The Sulige tight gas reservoir is characterized by low-pressure, low-permeability and low-abundance. During production, gas flow rate and reservoir pressure decrease sharply; and in the shut-in period, reservoir pressure builds up slowly. Many conventional methods, such as the indicative curve method, systematic analysis method and numerical simulation, are not applicable to determining an appropriate gas flow rate. Static data and dynamic performance show permeability capacity, kh is the most sensitive factor influencing well productivity, so criteria based on kh were proposed to classify vertical wells. All gas wells were classified into 4 groups. A multi-objective fuzzy optimization method, in which dimensionless gas flow rate, period of stable production, and recovery at the end of the stable production period were selected as optimizing objectives, was established to determine the reasonable range of gas flow rate.
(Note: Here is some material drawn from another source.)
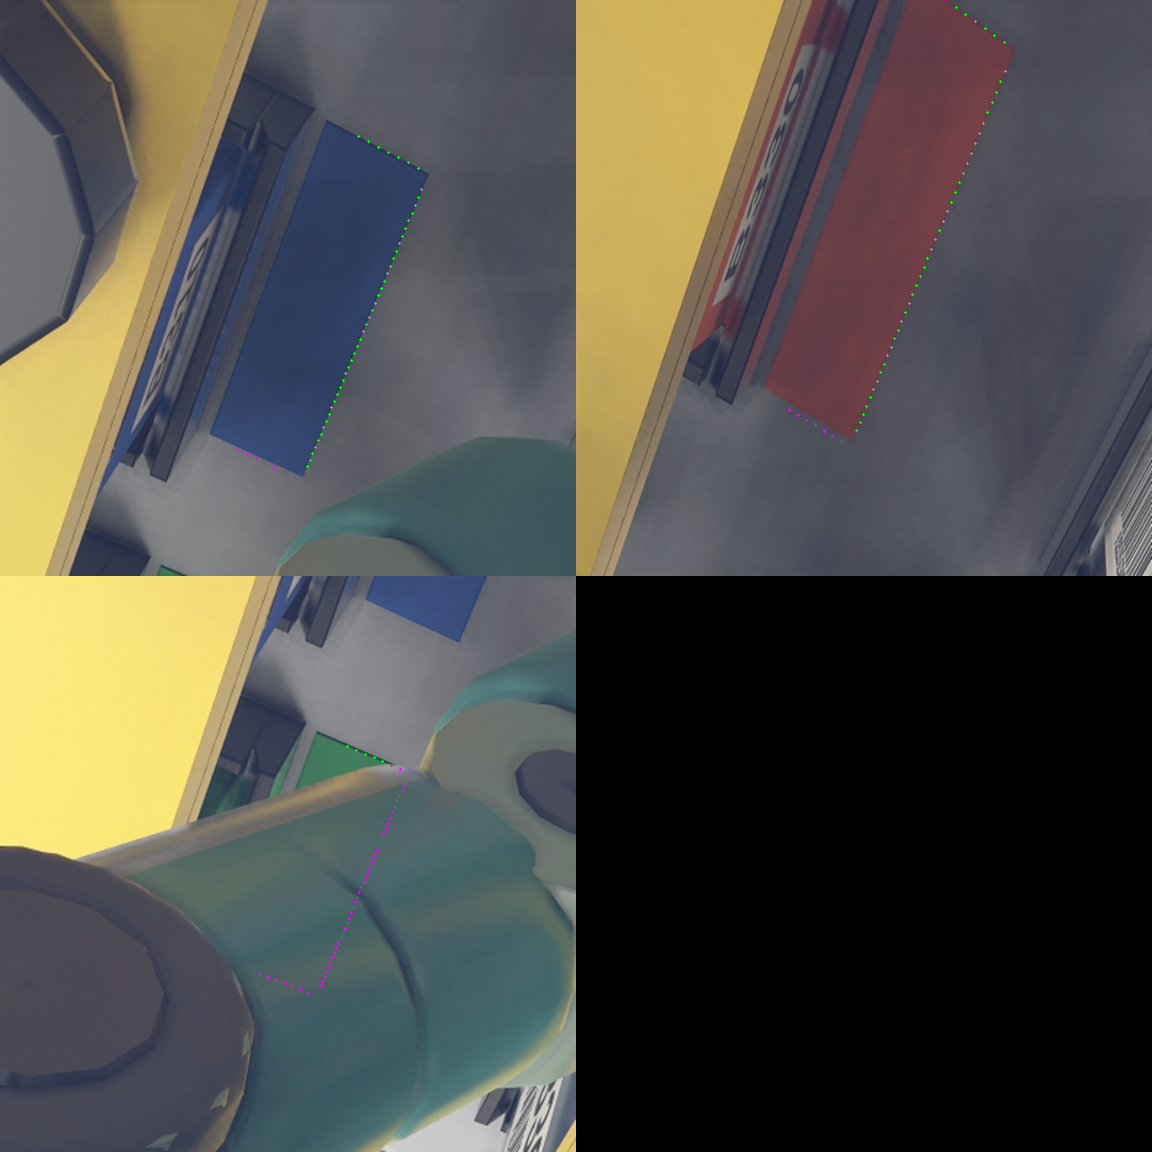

In this method, membership functions of above-mentioned optimizing factors and their weights were given. Moreover, to simplify calculation and facilitate field use, a simplified graphical illustration (or correlation) was given for the four classes of wells. Case study illustrates the applicability of the proposed method and graphical correlation, and an increase in cumulative gas production up to 37% is achieved and the well can produce at a constant flow rate for a long time.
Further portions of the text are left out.